How do you solve a simultaneous equation using matrices?

May 18, 2017

Write the equations as matrices.
Multiply both sides by the inverse matrix of the coefficients.

Explanation:

Here is the general principal, without using an actual example.

Equations such as $a x + b y = c \text{ "and" } \mathrm{dx} + e y = f$

can be written as matrices:

$\text{ } \left(\begin{matrix}a & b \\ d & e\end{matrix}\right) \left(\begin{matrix}x \\ y\end{matrix}\right) = \left(\begin{matrix}c \\ f\end{matrix}\right)$

A matrix multiplied by its inverse gives the unit or identity matrix
which is $\left(\begin{matrix}1 & 0 \\ 0 & 1\end{matrix}\right)$

Multiplying by this matrix has the same result as multiplying by $1$.

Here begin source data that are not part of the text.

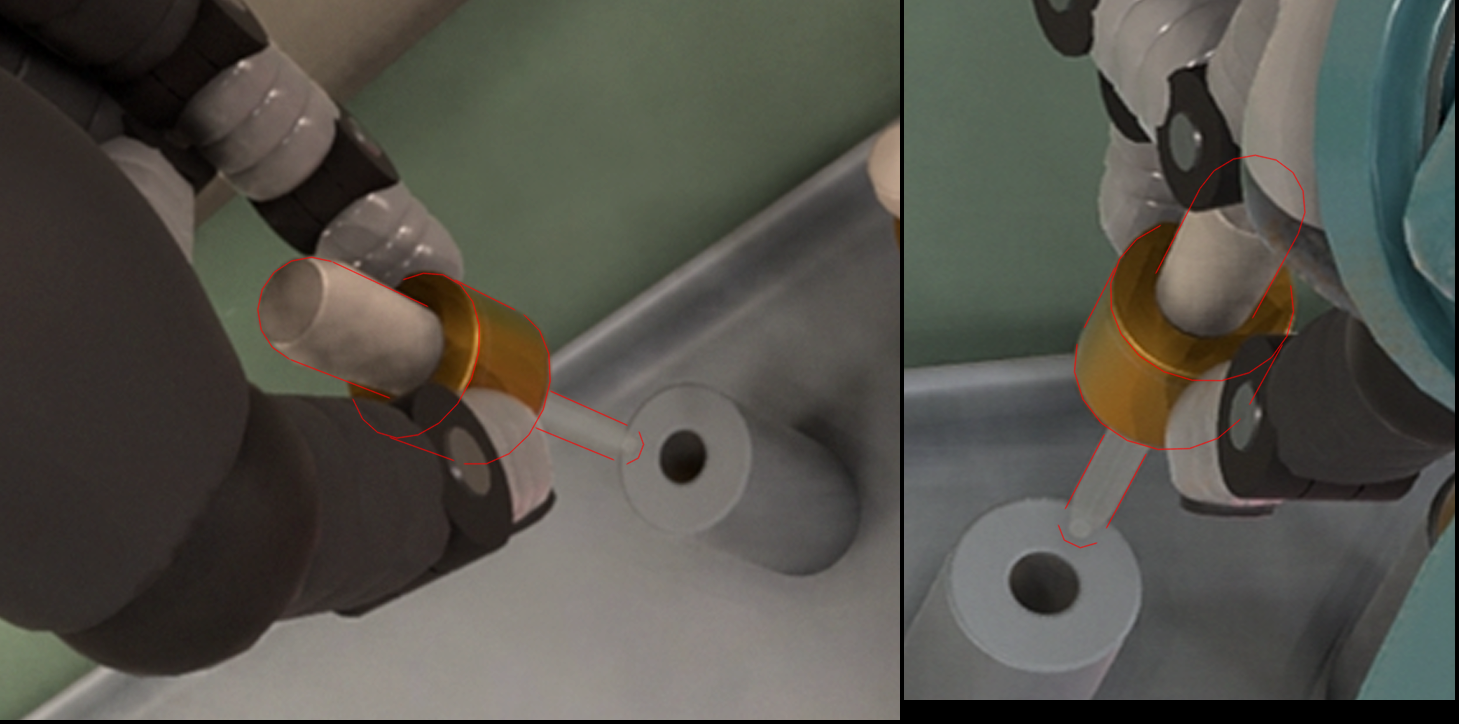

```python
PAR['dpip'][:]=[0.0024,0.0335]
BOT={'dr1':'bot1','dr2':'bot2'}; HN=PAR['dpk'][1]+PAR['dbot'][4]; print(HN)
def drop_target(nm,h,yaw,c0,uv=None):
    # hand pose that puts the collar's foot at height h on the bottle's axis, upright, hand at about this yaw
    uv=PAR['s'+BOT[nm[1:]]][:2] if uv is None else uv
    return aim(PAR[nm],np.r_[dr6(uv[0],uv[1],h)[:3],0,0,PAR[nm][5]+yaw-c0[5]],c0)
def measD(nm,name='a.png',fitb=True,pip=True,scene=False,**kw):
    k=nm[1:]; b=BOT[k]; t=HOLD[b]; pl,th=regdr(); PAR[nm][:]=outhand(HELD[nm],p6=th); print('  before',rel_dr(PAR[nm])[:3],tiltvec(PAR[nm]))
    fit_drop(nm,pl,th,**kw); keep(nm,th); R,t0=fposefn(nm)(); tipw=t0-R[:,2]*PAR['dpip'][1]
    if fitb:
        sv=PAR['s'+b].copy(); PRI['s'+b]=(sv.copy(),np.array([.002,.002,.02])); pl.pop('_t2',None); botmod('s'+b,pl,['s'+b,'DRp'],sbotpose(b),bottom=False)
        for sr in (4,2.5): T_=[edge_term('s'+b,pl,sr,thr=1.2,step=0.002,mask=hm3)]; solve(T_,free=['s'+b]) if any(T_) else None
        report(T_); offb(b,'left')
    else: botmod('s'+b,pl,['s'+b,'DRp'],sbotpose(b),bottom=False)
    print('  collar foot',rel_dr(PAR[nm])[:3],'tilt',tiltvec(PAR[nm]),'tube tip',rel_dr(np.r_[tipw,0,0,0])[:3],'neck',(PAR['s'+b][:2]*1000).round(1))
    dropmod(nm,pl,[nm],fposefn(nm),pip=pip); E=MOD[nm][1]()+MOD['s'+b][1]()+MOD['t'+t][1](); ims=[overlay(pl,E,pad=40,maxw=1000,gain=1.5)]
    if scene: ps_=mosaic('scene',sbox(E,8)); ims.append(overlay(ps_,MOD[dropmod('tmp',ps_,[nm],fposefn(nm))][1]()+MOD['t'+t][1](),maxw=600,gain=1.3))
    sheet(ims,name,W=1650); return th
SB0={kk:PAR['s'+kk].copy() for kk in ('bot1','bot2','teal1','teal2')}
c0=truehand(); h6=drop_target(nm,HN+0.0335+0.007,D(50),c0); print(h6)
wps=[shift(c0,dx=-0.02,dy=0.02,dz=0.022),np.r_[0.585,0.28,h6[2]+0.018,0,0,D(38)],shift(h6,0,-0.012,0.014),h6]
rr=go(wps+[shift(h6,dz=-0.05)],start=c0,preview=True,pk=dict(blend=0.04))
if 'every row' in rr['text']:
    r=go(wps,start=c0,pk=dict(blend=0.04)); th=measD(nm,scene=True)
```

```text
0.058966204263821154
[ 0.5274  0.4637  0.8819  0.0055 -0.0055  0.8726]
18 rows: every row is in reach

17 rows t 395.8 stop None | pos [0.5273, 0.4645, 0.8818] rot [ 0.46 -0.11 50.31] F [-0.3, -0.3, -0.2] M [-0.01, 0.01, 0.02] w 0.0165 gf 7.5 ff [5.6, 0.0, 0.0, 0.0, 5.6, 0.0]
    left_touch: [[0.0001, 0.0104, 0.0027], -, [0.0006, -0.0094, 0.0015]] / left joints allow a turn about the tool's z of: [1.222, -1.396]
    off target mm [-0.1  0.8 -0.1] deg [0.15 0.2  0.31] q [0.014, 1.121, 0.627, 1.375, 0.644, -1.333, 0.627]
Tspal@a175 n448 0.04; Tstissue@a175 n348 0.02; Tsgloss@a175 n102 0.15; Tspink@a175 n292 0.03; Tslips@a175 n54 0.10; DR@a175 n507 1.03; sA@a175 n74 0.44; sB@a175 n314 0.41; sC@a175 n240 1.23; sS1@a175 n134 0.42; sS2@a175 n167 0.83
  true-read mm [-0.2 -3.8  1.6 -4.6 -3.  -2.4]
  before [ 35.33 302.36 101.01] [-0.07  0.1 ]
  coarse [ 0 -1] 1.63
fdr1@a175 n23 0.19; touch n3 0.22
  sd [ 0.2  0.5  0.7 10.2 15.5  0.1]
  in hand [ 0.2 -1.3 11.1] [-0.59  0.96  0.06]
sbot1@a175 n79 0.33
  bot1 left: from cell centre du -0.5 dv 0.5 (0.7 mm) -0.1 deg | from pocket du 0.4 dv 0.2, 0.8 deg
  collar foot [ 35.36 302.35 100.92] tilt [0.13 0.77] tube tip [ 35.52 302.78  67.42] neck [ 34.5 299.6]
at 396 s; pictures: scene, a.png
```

Let ${M}^{-} 1$ be the inverse of $\left(\begin{matrix}a & b \\ d & e\end{matrix}\right)$

Find this inverse matrix.

Then multiplying both sides by ${M}^{-} 1$ gives:

${M}^{-} 1 \left(\begin{matrix}a & b \\ d & e\end{matrix}\right) \left(\begin{matrix}x \\ y\end{matrix}\right) = {M}^{-} 1 \left(\begin{matrix}c \\ f\end{matrix}\right)$

$\left(\begin{matrix}x \\ y\end{matrix}\right) = {M}^{-} 1 \left(\begin{matrix}c \\ f\end{matrix}\right)$

When you multiply the right side you will have the values for $x \mathmr{and} y$ in the resulting matrix.